Gianluigi Cassino, Career Coach e Talent Acquisition Specialist in Radar, continua a svelare come rispondere alle domande più frequenti durante un colloquio di lavoro e quali sono le 3 risposte da evitare.
Come convincere un recruiter che sei la persona giusta? Cosa dire sui tuoi obiettivi professionali? E cosa chiedere alla fine dell'incontro? Nel primo appuntamento abbiamo affrontato tre grandi classici: “Parlami di te”, “Qual è il tuo punto debole?” e “Perché vuoi lavorare qui?”.
Ora continuiamo il nostro viaggio tra le domande da colloquio di lavoro con Gianluigi Cassino, Career Coach di Radar Academy, e scopriamo altre 3 risposte da evitare e come renderle più efficaci.
“Perché sono una persona motivata e imparo velocemente”. Motivazione e capacità di apprendere sono certamente caratteristiche positive. Il problema è che, dette così, rimangono affermazioni difficili da verificare e potrebbero essere pronunciate da quasi tutti i candidati.
Per rendere la risposta più efficace, prova a spostare il focus dalle caratteristiche che pensi di avere a ciò che concretamente puoi portare nel ruolo.
Ad esempio: “In questa posizione potrei portare questa competenza, che ho già sviluppato durante questa esperienza”.
In questo modo non ti limiti a descriverti attraverso una qualità, ma fornisci al recruiter un elemento concreto su cui valutare il tuo profilo.
Il punto, infatti, non è dimostrare di essere “migliori” degli altri candidati, ma aiutare il recruiter a capire quale valore potresti portare all'azienda, collegando le tue competenze e le tue esperienze alle esigenze della posizione.
“Spero di essere al tuo posto!”. Una battuta può alleggerire il clima del colloquio, ma questa domanda è soprattutto un'occasione per raccontare in quale direzione vorresti crescere professionalmente.

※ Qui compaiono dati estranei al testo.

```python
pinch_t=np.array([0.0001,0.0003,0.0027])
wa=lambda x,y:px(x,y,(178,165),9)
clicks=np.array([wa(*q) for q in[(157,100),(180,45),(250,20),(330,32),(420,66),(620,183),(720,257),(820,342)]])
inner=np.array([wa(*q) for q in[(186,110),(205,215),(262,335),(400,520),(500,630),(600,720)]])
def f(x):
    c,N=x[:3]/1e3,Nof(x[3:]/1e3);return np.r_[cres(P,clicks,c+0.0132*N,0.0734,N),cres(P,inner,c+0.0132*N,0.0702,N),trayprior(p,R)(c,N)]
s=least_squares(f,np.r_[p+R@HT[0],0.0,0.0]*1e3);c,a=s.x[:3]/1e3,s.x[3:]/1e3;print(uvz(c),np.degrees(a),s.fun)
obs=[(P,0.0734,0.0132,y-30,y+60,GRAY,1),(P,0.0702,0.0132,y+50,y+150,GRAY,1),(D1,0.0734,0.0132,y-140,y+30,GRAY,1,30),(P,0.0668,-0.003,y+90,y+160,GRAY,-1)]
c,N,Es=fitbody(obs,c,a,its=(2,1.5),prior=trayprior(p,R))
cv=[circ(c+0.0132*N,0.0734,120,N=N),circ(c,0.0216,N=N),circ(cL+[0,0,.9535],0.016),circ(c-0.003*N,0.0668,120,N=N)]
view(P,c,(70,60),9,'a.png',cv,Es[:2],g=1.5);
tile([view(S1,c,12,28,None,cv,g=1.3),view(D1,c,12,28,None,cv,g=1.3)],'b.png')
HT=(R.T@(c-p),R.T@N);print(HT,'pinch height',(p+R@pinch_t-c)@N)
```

Il recruiter non si aspetta necessariamente che tu sappia indicare con precisione il ruolo, l'azienda e le responsabilità che avrai tra cinque anni. Quello che può essere interessante capire è, piuttosto, quali sono i tuoi obiettivi e come immagini la tua crescita professionale.
Puoi quindi parlare delle competenze che vorresti sviluppare, delle responsabilità che nel tempo ti piacerebbe assumere o dell'ambito nel quale vorresti specializzarti.
Una risposta potrebbe essere: “Nei prossimi anni vorrei consolidare le mie competenze in questo ambito, acquisire maggiore autonomia e, con l'esperienza, assumere responsabilità crescenti”.
Non serve avere già definito ogni tappa del proprio percorso. È più utile mostrare di avere una direzione, spiegando in che modo la posizione per cui ti stai candidando può inserirsi nel tuo percorso di crescita.
“No, è tutto chiaro”. Può sembrare una risposta innocua, soprattutto se durante il colloquio hai già ricevuto molte informazioni. Ma rinunciare a fare domande significa anche perdere un'occasione importante.
La fase finale del colloquio, infatti, non serve soltanto al recruiter per conoscerti: serve anche a te per capire meglio il ruolo, il team e l'azienda.
Preparare una o due domande può aiutarti a mostrare interesse e, soprattutto, a raccogliere informazioni utili per valutare l'opportunità.
Potresti chiedere, ad esempio: “Quali saranno le priorità della persona che entrerà in questo ruolo nei primi mesi?” oppure “Come è composto il team con cui lavorerò?”.
Meglio evitare, invece, domande la cui risposta è facilmente reperibile sul sito aziendale o nella job description: potrebbero dare l'impressione che tu non abbia approfondito abbastanza l'azienda o la posizione prima del colloquio.
Anche in questo caso, quindi, non esiste una “domanda perfetta”. L'obiettivo è dimostrare curiosità e utilizzare gli ultimi minuti dell'incontro per capire se quella posizione è davvero in linea con ciò che stai cercando.
Non esiste una formula universale per rispondere alle domande da colloquio di lavoro. Cercare di imparare a memoria la risposta “giusta” rischia, anzi, di rendere il colloquio meno spontaneo.
Il consiglio è prepararsi in modo diverso: riflettere sulle proprie esperienze, individuare esempi concreti e imparare a collegarli alla posizione per cui ci si sta candidando.
Che ti venga chiesto perché l'azienda dovrebbe scegliere te, dove ti immagini tra cinque anni o se hai qualche domanda da fare, prova quindi a partire sempre da ciò che conosci meglio: il tuo percorso, le tue competenze e i tuoi obiettivi.
Prepararsi a un colloquio non significa conoscere in anticipo tutte le domande, ma arrivare all'incontro sapendo quali aspetti del proprio profilo si vogliono raccontare e quali esempi possono renderli credibili.